After Russia annexed large swathes of eastern Ukraine and Crimea in 2014, Western countries were quick to denounce the move by imposing economic sanctions to deter further aggression. In the country’s already beleaguered culture sector, boycotts became the de facto tool for Western curators and institutions concerned with rising tensions in Ukraine.
Nearly eight years on, as the two countries teeter on the brink of war, the US and UK announced they will impose new sanctions against Russia today after Moscow recognised Luhansk and Donetsk—two self-proclaimed regions in eastern Ukraine—as independent and ordered troops there overnight.
“Many of us have been feeling tremendously isolated for quite some time already,” says Ekaterina Iragui, a Moscow-based gallerist, who adds that the situation has been getting bleaker by the day. “It’s all very aggravating, especially for the Ukrainian people,” but, she says, “it’s very short-sighted to associate the entire Russian art scene with what the government is doing.”
Dmitry Vilensky, a member of the Russian art collective Chto Delat, says that since 2014, the space for political activism in Russia has become more limited, “It’s now almost impossible to protest against what is going on”. He adds: “Most people in the Russian contemporary art scene do not support the reactionary turn in Russian cultural politics and certainly do not support any military [action] and colonialism in Ukraine, but because of strict control of the public sphere, it is difficult to articulate your disagreement publicly, apart from posts on social media.”

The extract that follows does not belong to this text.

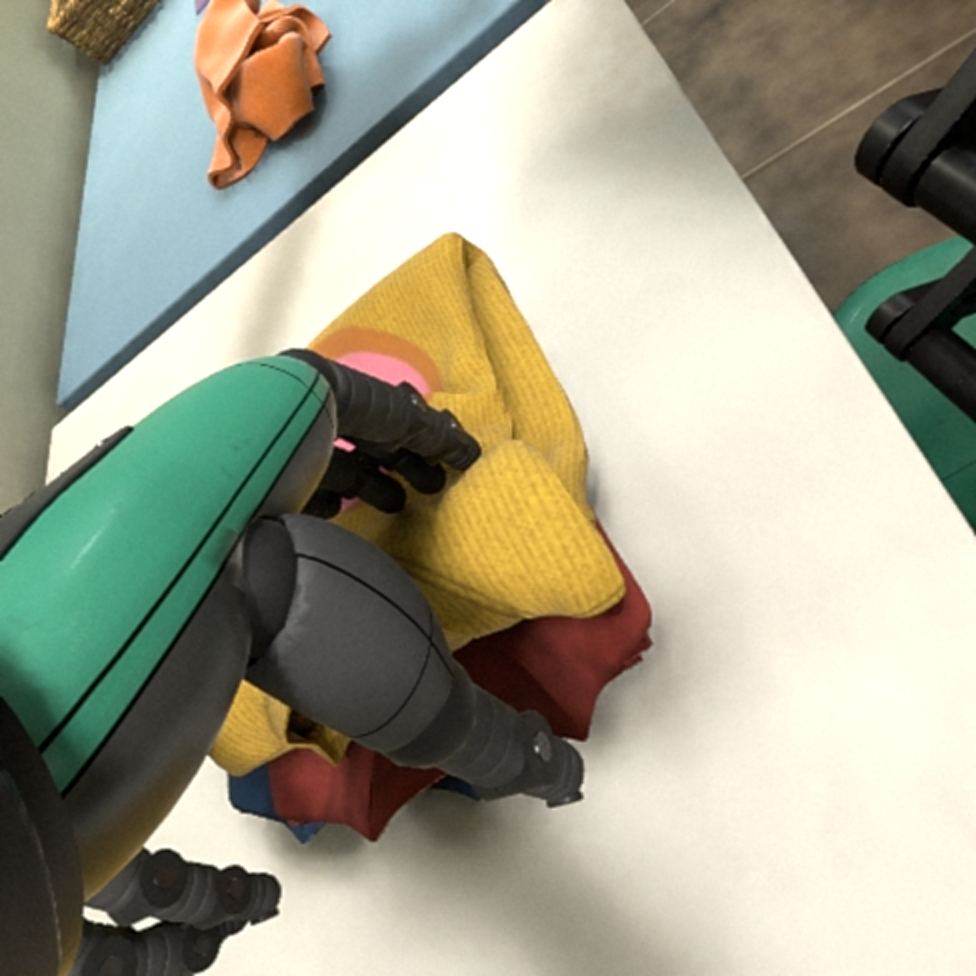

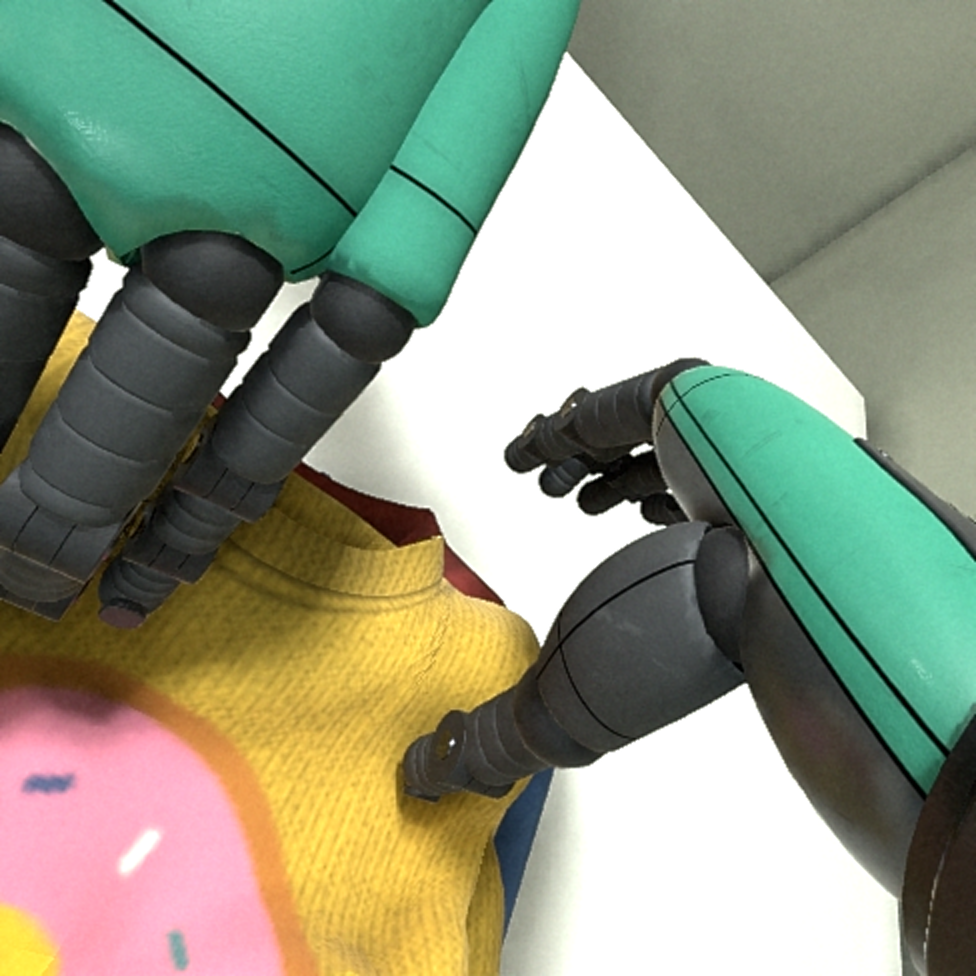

He says that many Russians already feel a sense of exclusion and disillusionment, adding that the Eastern European experience is marginalised by major international biennials and events such as this year’s Documenta in Kassel (18 June-25 September). “There is already an unwritten boycott, but not just of Russian artists—the whole Eastern European presence seems woefully under-represented on the international stage.”
Absence on the international scene
With conflict in the region now all but certain, some say that the ethos of socially engaged art has done little to advance dialogue between warring states. According to the Moscow-based art critic and Artforum contributor Sergey Guskov, “the art world has lost any claim to a common universal language.” He adds, “But I’m not only talking about English—walls are being erected everywhere.”
In Russia, many point to a lack of public financing for the arts, but this has not stopped some foreign galleries from stepping up and getting more involved in the country. “There is little to no state support for the arts in Russia,” says Olga Temnikova, the Estonia-based gallerist who is also on the board of Cosmoscow, Russia’s biggest art fair. “With the art scene in Russia already on life support, culture should be used to build bridges, especially when and where diplomacy has failed.
Anton Svyatsky, a managing partner at Fragment gallery agrees. As the only gallery with one location in Moscow and one in New York, he says that there are numerous challenges that come with focusing on Russian art in dialogue with the West. “For starters, the banking system makes it very difficult to transact between Russia and the US.”
Svyatsky notes that “there hasn’t been a single Russian art gallery to show at [the Swiss edition of] Art Basel in nearly ten years,” with Moscow not even listed as a city on Art Basel’s gallery page. Regina Gallery from Moscow took part in Art Basel in 2011 and 2012.
“Most major institutions and media are not giving visibility to artists from the former Soviet bloc, and current geopolitics make it very difficult for cultural practitioners from these countries to engage with Western institutions,” Svyatsky says. Nevertheless, he insists that “art has a function of bringing people together and overcoming differences—it is only the physical and informational barriers being erected that are becoming increasingly harder to surmount.”
The Russian government has been increasingly cracking down on dissenting artists and independent voices. In 2015 a law known as the “undesirable organisations law” was signed by President Putin barring foreign funds for non-profit art initiatives and foreign NGOs. It gives the government the power to target and disband foreign entities operating within Russia, which in the past have included the Open Society Foundations, as well as the Moscow offices of Human Rights Watch and Amnesty International.
But there are many in the country who continue to exercise freedom and independence of expression. These include the independent website and curatorial collective Tzvetnik, art groups and exhibition spaces including Plague in Krasnodar, workrooms such as Daipyat in Voronezh and artist-run spaces such as IP Vinogradov in Moscow. Funding for these usually comes from independent organisations or individuals from within Russia. Dialogue with Ukrainian artists is also happening. In December 2021, the Kiev-based artist Vova Vorotnyev exhibited at a Moscow artist-run space called Spas Setun.
According to Alexander Burenkov, an independent curator and the artistic director of the AyarKut Foundation, a non-profit art institution in Yakutia, the coldest inhabited region in the world, there needs to be more communication internationally. “We are feeling a huge sense of cultural isolation,” Burenkov says, adding that “while nobody wants war with Ukraine, the situation within the Russian art scene became complicated not because of the sanctions but due to the self-censorship and paranoid consciousness that has emerged in many formerly forward-thinking and free-spirited art institutions. At the moment, we want the international art community to know that many within Russia stand with Ukraine.”